Homilía D. Alfonso

I DOMINGO DE ADVIENTO. Ciclo C 2021

Ya es Adviento. ¡Qué alegría: emprender ese camino de esperanza que nos llevará a Belén, para encontrar a un Niño que es la salvación del mundo! Una senda de descubrimiento interior. De vez en cuando, es bueno parar y mirar hacia adelante y también mirarnos por dentro para ver, con sinceridad, con qué contamos para hacer frente a todos los problemas que van surgiendo. No se trata solo de ver las dificultades, sino encontrar las soluciones. Abramos bien los ojos para no llamarnos a engaño y seamos realistas para percibir con claridad la lucha que hemos de emprender. Fuera desalientos. Nada de decir esto no lo arregla nadie. ¿Es posible la esperanza? Claro que es posible, el Señor está cerca y viene a transformarlo todo, dejémosle hacerlo. Tenemos tiempo por delante. A ponerse en marcha.

El otro día en las noticias podíamos ver el barrio de Philadelphia en donde hay más consumo de droga y más muertes por sobredosis. Allí estaban unas personas que deambulaban como idos, solo preocupados por su dosis. Se constataba esa triste realidad: el que llegaba hasta allí y empezaba a consumir, ya no volvía a su casa. Vivían enganchados, como fantasmas en su mundo gris.

¿No nos ocurrirá eso a nosotros? ¿No estaremos narcotizados con cosas que parecen normales, pero que nos hacen ir como perdidos en el día a día? Cuánto afán de ir rápido sin saborear nada, de irse quitando cosas de encima, para liberarse de no se sabe bien qué, y buscar distracciones muy poco convincentes. ¿Cuál es el horizonte de muchos? Quizá estar metidos en el trabajo durante la semana y preparando el fin de semana para desinhibirse, huyendo de la realidad. Y luego: vuelta a empezar. ¿En qué convertimos el trabajo o el tiempo de ocio? ¿en un refugio, con el afán de triunfar, o para buscar compensaciones, adaptadas a nuestro gusto? Eso da de sí lo que da de sí: muy poco… 

Cuántos ahogos que le dejan a uno depresivo o con ansiedad, porque aquello no funciona. Nos paramos un momento y ¿entonces qué? Es como si tuviéramos secuestrada el alma, vacía y sin capacidad de reacción, perdidos en nuestros laberintos interiores. No caigamos en la resignación engañados con sucedáneos que, ni por asomo, aportan algo que sea consistente. Ante eso ¿qué? Ante eso Dios: “levantaos, alzad la cabeza, se acerca vuestra liberación”. Es posible la esperanza.

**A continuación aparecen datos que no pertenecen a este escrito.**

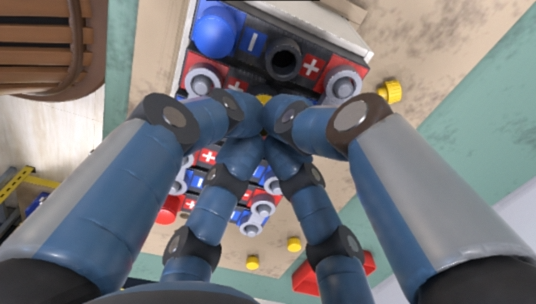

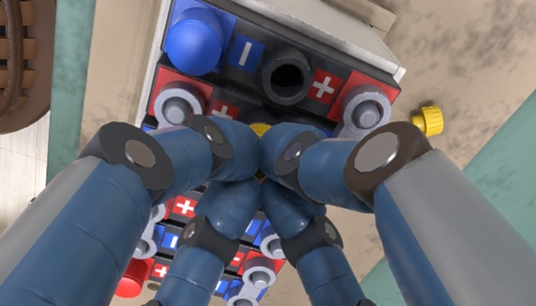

Miremos hacia adelante y pongamos en nuestro horizonte a Dios, que viene a traer la buena noticia al hombre. Preguntémonos: ¿Qué nos sobra? ¿Qué nos falta? ¿Qué necesitamos?

1. ¿Qué nos sobra? El estar tan centrados en nosotros mismos. Nos damos demasiadas vueltas poniendo nuestro yo por delante. Y, aunque decimos que no a cosas a las que hay que decir que no, lo hacemos en la teoría, porque luego hacemos lo contrario en la práctica. Es como mezclar el aceite con el agua, o intentar soplar y sorber al mismo tiempo. No se puede. Hay cosas que se repelen: la gracia y el pecado, Dios y el diablo, la alegría y la tristeza. ¿Por qué queremos apostar por unas y otras?

2. ¿Qué nos falta? Nos falta confianza en Dios. Queremos ser nosotros los que van por delante marcando el camino. Y el camino es Cristo, no aceptemos gato por liebre. Digámosle: “Tú ganas, Señor”. ¿Cómo hacer? Cuidamos nuestro cuerpo, pero descuidamos nuestra alma. Y hemos de equilibrar las cosas: tener cabeza para que nuestro corazón no se embote. El Señor nos habla de juergas, borracheras y las inquietudes de la vida. ¿No es eso lo que, también hoy, nos tiene adormecidos y sin reaccionar? 

3. ¿Qué necesitamos? Necesitamos de una esperanza firme. Buscamos por un sitio y por otro, algo que cumpla nuestras expectativas, pero no terminamos de saber qué. Estamos envueltos en falsas seguridades. Tratamos de encontrar algo en las novedades que ofrece el mundo. Y no nos satisfacen porque se vende humo, soledad, vacío. Solo Cristo, el Señor, es el que nos da la respuesta. Volvamos a Él, que es el principio y el fin, el que verdaderamente nos comprende y nos quiere. Con Dios nos basta.

María Santísima es vida, dulzura, esperanza nuestra. Sigamos sus pasos en este Adviento.